Conclusive Discrimination by $$N$$ Sequential Receivers between $$r\geq2$$ Arbitrary Quantum States

Abstract

In the present paper, we develop a general mathematical framework for discrimination between $$r\geq2$$ quantum states by $$N\geq1$$ sequential receivers for the case in which every receiver obtains a conclusive result. This type of discrimination constitutes an $$N$$ -sequential extension of the minimum-error discrimination by one receiver. The developed general framework, which is valid for a conclusive discrimination between any number $$r\geq2$$ of quantum states, pure or mixed, of an arbitrary dimension and any number $$N\geq1$$ of sequential receivers, is based on the notion of a quantum state instrument, and this allows us to derive new important general results.
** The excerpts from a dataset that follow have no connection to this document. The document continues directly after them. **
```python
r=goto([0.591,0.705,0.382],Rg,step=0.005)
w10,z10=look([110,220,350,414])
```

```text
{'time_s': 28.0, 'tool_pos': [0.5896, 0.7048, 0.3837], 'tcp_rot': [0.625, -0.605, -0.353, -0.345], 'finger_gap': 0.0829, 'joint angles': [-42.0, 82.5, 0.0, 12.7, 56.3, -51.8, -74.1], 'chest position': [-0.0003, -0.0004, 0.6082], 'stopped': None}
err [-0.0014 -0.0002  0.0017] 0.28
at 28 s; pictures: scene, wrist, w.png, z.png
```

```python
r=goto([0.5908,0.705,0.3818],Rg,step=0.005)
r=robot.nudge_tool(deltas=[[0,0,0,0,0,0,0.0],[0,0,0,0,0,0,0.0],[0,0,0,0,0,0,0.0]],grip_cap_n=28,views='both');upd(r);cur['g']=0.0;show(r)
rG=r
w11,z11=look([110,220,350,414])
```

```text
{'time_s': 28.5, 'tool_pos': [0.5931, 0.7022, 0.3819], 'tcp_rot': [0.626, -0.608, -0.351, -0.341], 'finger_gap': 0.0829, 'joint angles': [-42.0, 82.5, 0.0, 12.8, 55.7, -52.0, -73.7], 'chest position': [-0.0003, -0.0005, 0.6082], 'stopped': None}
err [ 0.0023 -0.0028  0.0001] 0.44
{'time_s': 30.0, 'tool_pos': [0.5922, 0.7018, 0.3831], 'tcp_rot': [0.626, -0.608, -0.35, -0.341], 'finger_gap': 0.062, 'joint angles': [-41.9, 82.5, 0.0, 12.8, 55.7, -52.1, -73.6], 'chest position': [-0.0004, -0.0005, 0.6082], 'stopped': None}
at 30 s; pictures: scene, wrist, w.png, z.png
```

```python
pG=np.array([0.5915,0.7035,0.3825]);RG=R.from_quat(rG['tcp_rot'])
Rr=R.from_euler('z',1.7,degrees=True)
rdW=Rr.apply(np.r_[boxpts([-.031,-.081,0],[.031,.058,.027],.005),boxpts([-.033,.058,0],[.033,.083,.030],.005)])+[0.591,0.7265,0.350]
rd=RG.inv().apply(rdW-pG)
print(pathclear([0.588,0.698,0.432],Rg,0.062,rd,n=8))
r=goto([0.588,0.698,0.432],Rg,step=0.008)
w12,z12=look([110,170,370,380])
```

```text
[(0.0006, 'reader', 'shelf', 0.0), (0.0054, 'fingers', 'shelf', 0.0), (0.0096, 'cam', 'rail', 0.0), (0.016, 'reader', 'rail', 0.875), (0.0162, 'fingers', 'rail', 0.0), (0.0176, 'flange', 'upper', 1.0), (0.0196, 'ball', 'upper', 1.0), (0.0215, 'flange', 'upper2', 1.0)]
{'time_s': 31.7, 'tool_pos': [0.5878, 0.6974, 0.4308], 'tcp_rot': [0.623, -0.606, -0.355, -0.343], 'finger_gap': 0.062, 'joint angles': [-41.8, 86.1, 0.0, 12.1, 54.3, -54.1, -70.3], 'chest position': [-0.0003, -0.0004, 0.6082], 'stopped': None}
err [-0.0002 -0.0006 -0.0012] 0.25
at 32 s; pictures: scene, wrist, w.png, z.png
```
In particular, we find a general condition on $$r\geq2$$ quantum states under which, within the strategy in which all types of receivers’ quantum measurements are allowed, the optimal success probability of the $$N$$ -sequential conclusive discrimination between these $$r\geq2$$ states is equal to that of the first receiver for any number $$N\geq2$$ of further sequential receivers and specify the corresponding optimal protocol. Furthermore, we extend our general framework to include an $$N$$ -sequential conclusive discrimination between $$r\geq2$$ arbitrary quantum states under a noisy communication. As an example, we analyze analytically and numerically a two-sequential conclusive discrimination between two qubit states via depolarizing quantum channels. The derived new general results are important both from the theoretical point of view and for the development of a successful multipartite quantum communication via noisy quantum channels.